Joseph has been working with orchestras increasingly. In Dubai, several Tawadros compositions were arranged by British conductor Jules Buckley who also directed the Quincy Jones Proms. Last year, he was commissioned by the Melbourne Symphony Orchestra to write an oud concerto and its premiere was an important step forward for the oud in the classical world.
- Tawadros-brothers
“I am very interested in collaborating and with other people, as I did with Lior the Israeli-born Australian singer-songwriter, and we wrote a couple of songs together. But I also like to collaborate with other types of music. I have worked with Neil Finn (of Crowded House); John Abercrombie, the jazz guitarist who passed away last year, Béla Fleck, the American banjo player; jazz guitarist Mike Stern; and Grammy award-winning double-bassist Christian McBride.

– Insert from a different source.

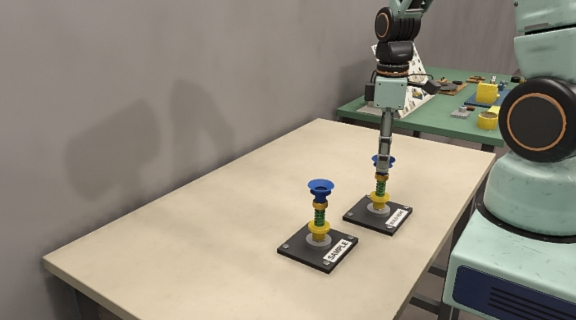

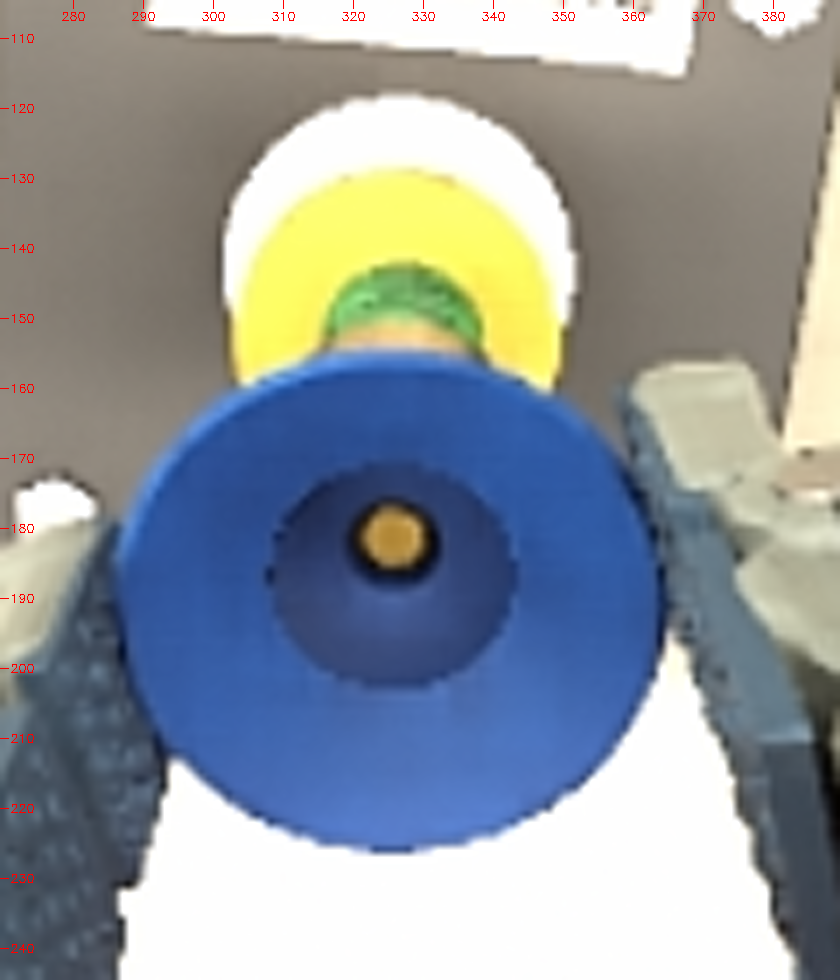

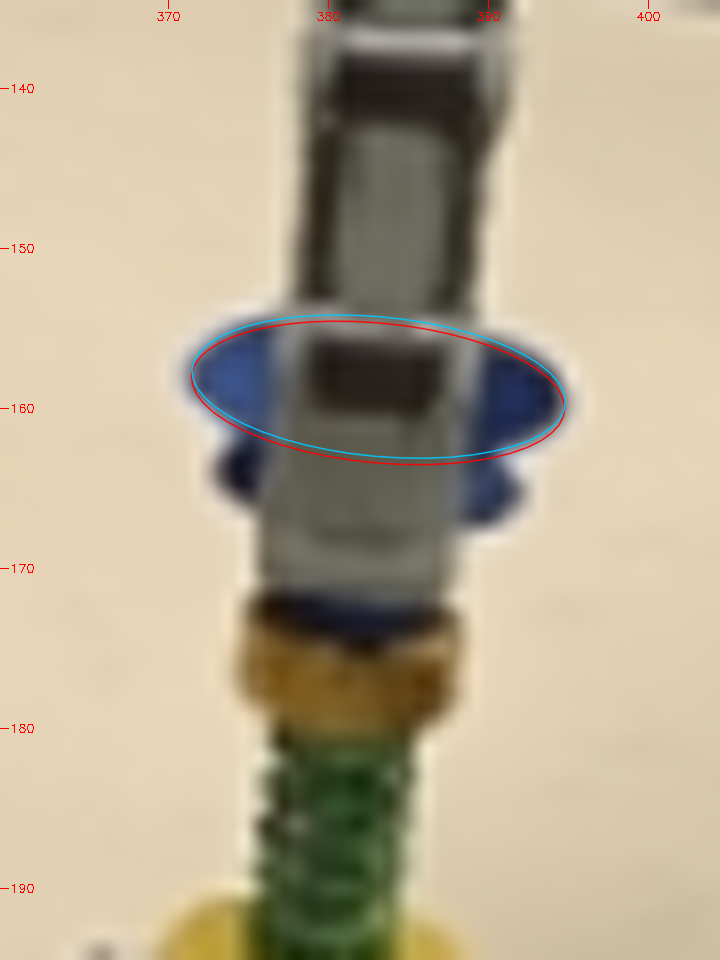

“For me it is all about breaking boundaries with the music, putting together players from different backgrounds from different cultures to play the music that unites the audience. That what playing the oud all about for me.”
The BBC Proms concert featuring Joseph was at the Cadogan Hall on July 30 last year. If his visa is sorted he will spend some time working in the States then Italy and to return in U.K. only in 2021 to play a concert at the Wigmore Hall. That’s how busy his schedule is. So catch him when you can.